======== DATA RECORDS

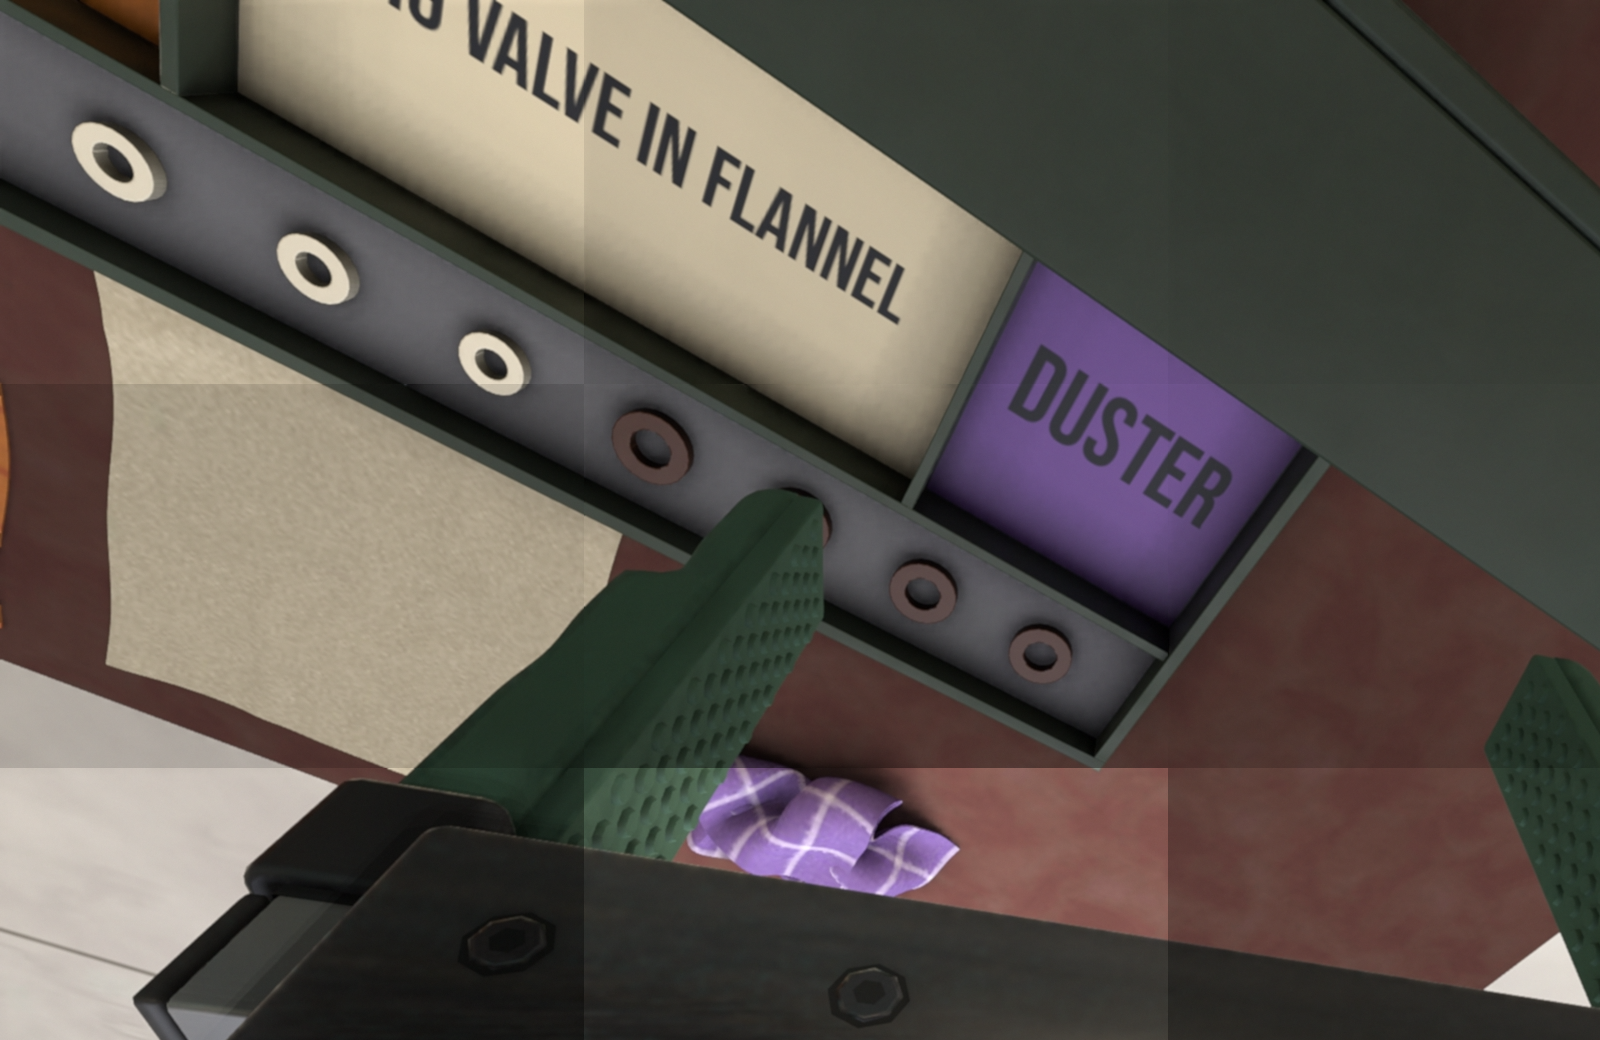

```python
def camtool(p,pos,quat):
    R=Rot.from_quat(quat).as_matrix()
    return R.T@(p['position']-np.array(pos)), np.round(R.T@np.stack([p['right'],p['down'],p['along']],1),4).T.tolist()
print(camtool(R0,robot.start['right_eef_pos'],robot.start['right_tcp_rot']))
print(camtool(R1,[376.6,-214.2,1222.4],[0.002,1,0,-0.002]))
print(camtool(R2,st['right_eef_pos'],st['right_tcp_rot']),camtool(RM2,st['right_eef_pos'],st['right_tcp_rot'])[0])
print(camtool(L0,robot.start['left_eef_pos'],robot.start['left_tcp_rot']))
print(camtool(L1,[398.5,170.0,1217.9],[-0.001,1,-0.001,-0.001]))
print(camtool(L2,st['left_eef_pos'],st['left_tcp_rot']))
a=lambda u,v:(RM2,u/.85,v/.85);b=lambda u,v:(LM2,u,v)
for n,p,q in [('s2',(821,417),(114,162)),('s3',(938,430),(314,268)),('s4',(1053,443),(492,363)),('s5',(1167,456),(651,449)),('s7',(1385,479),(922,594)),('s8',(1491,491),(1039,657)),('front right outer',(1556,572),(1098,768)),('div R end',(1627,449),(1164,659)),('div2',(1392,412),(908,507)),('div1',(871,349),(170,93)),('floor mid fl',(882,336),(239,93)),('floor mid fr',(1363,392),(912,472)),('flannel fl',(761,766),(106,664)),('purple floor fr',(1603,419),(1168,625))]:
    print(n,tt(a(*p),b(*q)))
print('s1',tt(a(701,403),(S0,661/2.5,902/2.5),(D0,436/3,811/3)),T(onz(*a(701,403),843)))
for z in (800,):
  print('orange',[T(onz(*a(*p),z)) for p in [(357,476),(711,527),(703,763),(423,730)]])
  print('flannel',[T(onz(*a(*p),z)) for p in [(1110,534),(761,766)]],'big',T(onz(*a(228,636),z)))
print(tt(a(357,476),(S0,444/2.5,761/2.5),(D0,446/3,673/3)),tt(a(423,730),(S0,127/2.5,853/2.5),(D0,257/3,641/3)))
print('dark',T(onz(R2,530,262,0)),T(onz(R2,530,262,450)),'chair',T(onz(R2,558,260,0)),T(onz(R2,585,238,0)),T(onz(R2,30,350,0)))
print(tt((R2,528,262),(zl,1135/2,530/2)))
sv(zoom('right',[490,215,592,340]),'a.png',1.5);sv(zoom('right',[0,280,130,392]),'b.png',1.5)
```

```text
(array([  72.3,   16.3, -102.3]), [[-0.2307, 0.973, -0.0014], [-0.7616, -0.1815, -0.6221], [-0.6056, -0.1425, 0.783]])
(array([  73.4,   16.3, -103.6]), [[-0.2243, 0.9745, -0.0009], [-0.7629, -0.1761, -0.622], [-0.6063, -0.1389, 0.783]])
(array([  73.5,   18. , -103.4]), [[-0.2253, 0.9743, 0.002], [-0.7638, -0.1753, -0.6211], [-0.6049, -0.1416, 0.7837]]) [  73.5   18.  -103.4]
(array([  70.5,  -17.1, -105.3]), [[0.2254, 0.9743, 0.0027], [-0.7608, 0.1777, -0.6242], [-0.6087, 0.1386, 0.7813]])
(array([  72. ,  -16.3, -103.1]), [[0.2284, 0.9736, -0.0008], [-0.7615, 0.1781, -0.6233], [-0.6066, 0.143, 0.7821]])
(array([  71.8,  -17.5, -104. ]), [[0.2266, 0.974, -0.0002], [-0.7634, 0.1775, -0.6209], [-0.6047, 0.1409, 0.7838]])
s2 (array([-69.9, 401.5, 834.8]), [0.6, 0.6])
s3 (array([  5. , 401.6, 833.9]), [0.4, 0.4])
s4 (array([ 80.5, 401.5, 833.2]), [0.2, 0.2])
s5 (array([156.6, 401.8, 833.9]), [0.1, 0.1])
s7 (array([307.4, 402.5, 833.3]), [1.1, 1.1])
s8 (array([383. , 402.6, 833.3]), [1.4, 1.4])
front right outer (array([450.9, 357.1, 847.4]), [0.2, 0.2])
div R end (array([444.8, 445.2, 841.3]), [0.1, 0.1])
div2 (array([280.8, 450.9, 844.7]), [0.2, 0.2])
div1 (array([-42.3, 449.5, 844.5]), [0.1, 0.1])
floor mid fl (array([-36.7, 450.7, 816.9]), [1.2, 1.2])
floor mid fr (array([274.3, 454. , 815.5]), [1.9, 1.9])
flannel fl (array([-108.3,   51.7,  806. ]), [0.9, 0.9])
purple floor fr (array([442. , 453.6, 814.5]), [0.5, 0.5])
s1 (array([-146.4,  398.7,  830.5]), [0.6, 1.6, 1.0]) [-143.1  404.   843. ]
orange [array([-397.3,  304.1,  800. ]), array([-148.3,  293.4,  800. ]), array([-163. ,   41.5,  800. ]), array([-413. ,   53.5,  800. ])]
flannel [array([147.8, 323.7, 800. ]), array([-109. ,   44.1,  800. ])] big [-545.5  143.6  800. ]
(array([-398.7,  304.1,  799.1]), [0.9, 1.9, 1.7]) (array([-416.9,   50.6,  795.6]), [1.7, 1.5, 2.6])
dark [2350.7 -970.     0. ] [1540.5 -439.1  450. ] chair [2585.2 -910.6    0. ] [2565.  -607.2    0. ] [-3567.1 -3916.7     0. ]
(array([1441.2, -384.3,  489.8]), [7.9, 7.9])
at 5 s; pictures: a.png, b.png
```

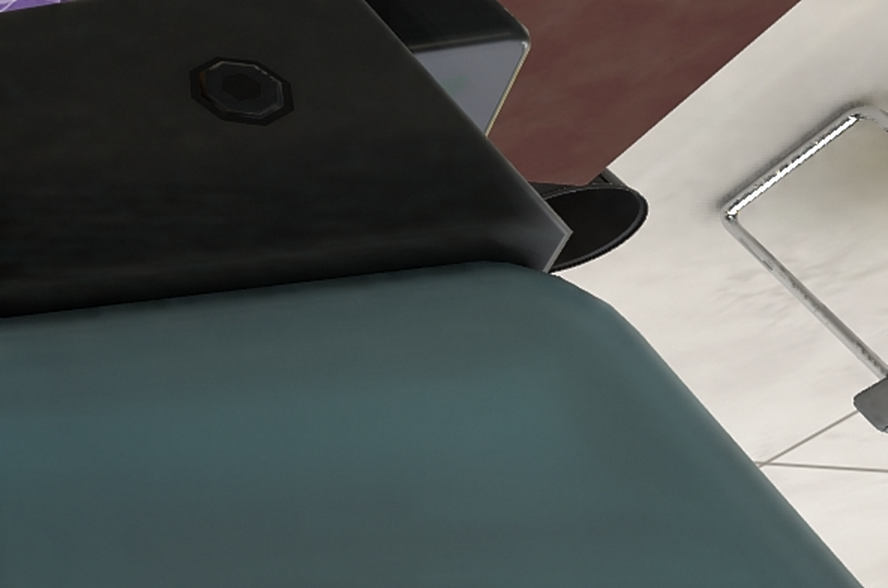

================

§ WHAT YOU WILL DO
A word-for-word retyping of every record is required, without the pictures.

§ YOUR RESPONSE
```python
def camtool(p,pos,quat):
    R=Rot.from_quat(quat).as_matrix()
    return R.T@(p['position']-np.array(pos)), np.round(R.T@np.stack([p['right'],p['down'],p['along']],1),4).T.tolist()
print(camtool(R0,robot.start['right_eef_pos'],robot.start['right_tcp_rot']))
print(camtool(R1,[376.6,-214.2,1222.4],[0.002,1,0,-0.002]))
print(camtool(R2,st['right_eef_pos'],st['right_tcp_rot']),camtool(RM2,st['right_eef_pos'],st['right_tcp_rot'])[0])
print(camtool(L0,robot.start['left_eef_pos'],robot.start['left_tcp_rot']))
print(camtool(L1,[398.5,170.0,1217.9],[-0.001,1,-0.001,-0.001]))
print(camtool(L2,st['left_eef_pos'],st['left_tcp_rot']))
a=lambda u,v:(RM2,u/.85,v/.85);b=lambda u,v:(LM2,u,v)
for n,p,q in [('s2',(821,417),(114,162)),('s3',(938,430),(314,268)),('s4',(1053,443),(492,363)),('s5',(1167,456),(651,449)),('s7',(1385,479),(922,594)),('s8',(1491,491),(1039,657)),('front right outer',(1556,572),(1098,768)),('div R end',(1627,449),(1164,659)),('div2',(1392,412),(908,507)),('div1',(871,349),(170,93)),('floor mid fl',(882,336),(239,93)),('floor mid fr',(1363,392),(912,472)),('flannel fl',(761,766),(106,664)),('purple floor fr',(1603,419),(1168,625))]:
    print(n,tt(a(*p),b(*q)))
print('s1',tt(a(701,403),(S0,661/2.5,902/2.5),(D0,436/3,811/3)),T(onz(*a(701,403),843)))
for z in (800,):
  print('orange',[T(onz(*a(*p),z)) for p in [(357,476),(711,527),(703,763),(423,730)]])
  print('flannel',[T(onz(*a(*p),z)) for p in [(1110,534),(761,766)]],'big',T(onz(*a(228,636),z)))
print(tt(a(357,476),(S0,444/2.5,761/2.5),(D0,446/3,673/3)),tt(a(423,730),(S0,127/2.5,853/2.5),(D0,257/3,641/3)))
print('dark',T(onz(R2,530,262,0)),T(onz(R2,530,262,450)),'chair',T(onz(R2,558,260,0)),T(onz(R2,585,238,0)),T(onz(R2,30,350,0)))
print(tt((R2,528,262),(zl,1135/2,530/2)))
sv(zoom('right',[490,215,592,340]),'a.png',1.5);sv(zoom('right',[0,280,130,392]),'b.png',1.5)
```

```text
(array([  72.3,   16.3, -102.3]), [[-0.2307, 0.973, -0.0014], [-0.7616, -0.1815, -0.6221], [-0.6056, -0.1425, 0.783]])
(array([  73.4,   16.3, -103.6]), [[-0.2243, 0.9745, -0.0009], [-0.7629, -0.1761, -0.622], [-0.6063, -0.1389, 0.783]])
(array([  73.5,   18. , -103.4]), [[-0.2253, 0.9743, 0.002], [-0.7638, -0.1753, -0.6211], [-0.6049, -0.1416, 0.7837]]) [  73.5   18.  -103.4]
(array([  70.5,  -17.1, -105.3]), [[0.2254, 0.9743, 0.0027], [-0.7608, 0.1777, -0.6242], [-0.6087, 0.1386, 0.7813]])
(array([  72. ,  -16.3, -103.1]), [[0.2284, 0.9736, -0.0008], [-0.7615, 0.1781, -0.6233], [-0.6066, 0.143, 0.7821]])
(array([  71.8,  -17.5, -104. ]), [[0.2266, 0.974, -0.0002], [-0.7634, 0.1775, -0.6209], [-0.6047, 0.1409, 0.7838]])
s2 (array([-69.9, 401.5, 834.8]), [0.6, 0.6])
s3 (array([  5. , 401.6, 833.9]), [0.4, 0.4])
s4 (array([ 80.5, 401.5, 833.2]), [0.2, 0.2])
s5 (array([156.6, 401.8, 833.9]), [0.1, 0.1])
s7 (array([307.4, 402.5, 833.3]), [1.1, 1.1])
s8 (array([383. , 402.6, 833.3]), [1.4, 1.4])
front right outer (array([450.9, 357.1, 847.4]), [0.2, 0.2])
div R end (array([444.8, 445.2, 841.3]), [0.1, 0.1])
div2 (array([280.8, 450.9, 844.7]), [0.2, 0.2])
div1 (array([-42.3, 449.5, 844.5]), [0.1, 0.1])
floor mid fl (array([-36.7, 450.7, 816.9]), [1.2, 1.2])
floor mid fr (array([274.3, 454. , 815.5]), [1.9, 1.9])
flannel fl (array([-108.3,   51.7,  806. ]), [0.9, 0.9])
purple floor fr (array([442. , 453.6, 814.5]), [0.5, 0.5])
s1 (array([-146.4,  398.7,  830.5]), [0.6, 1.6, 1.0]) [-143.1  404.   843. ]
orange [array([-397.3,  304.1,  800. ]), array([-148.3,  293.4,  800. ]), array([-163. ,   41.5,  800. ]), array([-413. ,   53.5,  800. ])]
flannel [array([147.8, 323.7, 800. ]), array([-109. ,   44.1,  800. ])] big [-545.5  143.6  800. ]
(array([-398.7,  304.1,  799.1]), [0.9, 1.9, 1.7]) (array([-416.9,   50.6,  795.6]), [1.7, 1.5, 2.6])
dark [2350.7 -970.     0. ] [1540.5 -439.1  450. ] chair [2585.2 -910.6    0. ] [2565.  -607.2    0. ] [-3567.1 -3916.7     0. ]
(array([1441.2, -384.3,  489.8]), [7.9, 7.9])
at 5 s; pictures: a.png, b.png
```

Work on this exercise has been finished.